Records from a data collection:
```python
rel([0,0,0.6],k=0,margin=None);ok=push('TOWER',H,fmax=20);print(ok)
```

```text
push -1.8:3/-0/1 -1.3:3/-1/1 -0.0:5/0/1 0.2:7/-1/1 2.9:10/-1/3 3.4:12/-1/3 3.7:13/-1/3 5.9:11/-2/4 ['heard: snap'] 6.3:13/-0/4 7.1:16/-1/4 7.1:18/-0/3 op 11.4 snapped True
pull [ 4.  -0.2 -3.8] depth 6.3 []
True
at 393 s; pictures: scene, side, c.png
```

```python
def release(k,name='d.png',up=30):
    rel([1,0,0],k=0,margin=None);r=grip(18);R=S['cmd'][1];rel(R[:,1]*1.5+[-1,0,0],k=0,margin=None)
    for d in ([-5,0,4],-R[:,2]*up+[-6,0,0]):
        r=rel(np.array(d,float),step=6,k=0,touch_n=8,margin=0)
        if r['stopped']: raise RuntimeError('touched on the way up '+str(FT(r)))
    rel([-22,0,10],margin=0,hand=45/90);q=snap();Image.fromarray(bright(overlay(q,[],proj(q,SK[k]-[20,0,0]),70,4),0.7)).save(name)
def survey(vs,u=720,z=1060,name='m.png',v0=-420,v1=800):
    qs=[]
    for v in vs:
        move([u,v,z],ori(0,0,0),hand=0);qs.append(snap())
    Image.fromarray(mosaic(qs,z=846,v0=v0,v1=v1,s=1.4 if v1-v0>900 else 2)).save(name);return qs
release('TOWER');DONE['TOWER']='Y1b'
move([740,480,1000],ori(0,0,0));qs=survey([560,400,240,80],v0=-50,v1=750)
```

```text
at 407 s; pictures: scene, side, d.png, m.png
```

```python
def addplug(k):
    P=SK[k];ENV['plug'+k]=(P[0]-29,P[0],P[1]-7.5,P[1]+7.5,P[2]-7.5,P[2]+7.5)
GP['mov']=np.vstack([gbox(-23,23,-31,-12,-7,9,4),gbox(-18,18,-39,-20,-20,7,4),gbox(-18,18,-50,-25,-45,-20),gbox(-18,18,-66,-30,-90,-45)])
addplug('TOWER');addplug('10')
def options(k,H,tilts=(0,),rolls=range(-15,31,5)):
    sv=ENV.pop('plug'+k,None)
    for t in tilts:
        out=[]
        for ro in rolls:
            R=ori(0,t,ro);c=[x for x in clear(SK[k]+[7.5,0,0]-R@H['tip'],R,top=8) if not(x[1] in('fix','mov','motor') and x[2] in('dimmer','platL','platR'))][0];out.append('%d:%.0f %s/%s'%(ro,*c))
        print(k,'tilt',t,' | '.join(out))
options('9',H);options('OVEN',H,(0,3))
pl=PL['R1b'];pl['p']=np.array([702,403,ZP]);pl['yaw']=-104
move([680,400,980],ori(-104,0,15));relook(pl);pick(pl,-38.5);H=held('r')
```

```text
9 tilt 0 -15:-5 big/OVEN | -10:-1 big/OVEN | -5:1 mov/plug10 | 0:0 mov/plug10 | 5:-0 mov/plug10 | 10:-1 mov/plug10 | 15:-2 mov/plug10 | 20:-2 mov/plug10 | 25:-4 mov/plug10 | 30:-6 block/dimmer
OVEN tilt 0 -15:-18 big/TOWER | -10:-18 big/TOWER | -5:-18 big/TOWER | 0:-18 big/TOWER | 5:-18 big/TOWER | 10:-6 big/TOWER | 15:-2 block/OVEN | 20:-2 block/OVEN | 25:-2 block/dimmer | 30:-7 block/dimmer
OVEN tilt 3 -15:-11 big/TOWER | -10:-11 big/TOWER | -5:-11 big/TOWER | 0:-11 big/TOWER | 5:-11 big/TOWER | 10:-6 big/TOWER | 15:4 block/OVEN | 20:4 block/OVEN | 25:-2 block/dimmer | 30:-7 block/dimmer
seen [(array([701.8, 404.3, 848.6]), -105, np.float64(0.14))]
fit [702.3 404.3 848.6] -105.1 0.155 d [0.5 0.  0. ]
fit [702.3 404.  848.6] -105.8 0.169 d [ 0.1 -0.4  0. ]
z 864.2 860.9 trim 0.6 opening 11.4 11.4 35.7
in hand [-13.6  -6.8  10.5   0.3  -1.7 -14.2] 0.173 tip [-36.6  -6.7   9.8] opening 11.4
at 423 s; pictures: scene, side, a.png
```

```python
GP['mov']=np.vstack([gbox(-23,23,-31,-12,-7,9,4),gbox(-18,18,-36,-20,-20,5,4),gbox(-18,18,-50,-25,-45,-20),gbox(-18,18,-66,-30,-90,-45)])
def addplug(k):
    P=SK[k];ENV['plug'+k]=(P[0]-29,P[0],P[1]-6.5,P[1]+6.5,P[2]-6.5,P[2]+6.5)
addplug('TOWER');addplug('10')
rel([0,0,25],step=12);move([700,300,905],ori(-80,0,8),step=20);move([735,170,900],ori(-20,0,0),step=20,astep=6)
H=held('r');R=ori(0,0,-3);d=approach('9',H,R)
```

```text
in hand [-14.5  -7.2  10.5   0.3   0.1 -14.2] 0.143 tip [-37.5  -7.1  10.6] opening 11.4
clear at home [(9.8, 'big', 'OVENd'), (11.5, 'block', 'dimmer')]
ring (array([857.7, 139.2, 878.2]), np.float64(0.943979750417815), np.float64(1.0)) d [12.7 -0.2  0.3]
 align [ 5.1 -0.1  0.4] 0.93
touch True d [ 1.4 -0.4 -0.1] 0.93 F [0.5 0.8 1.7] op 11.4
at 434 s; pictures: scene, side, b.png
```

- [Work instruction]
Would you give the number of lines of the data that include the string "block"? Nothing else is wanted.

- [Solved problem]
4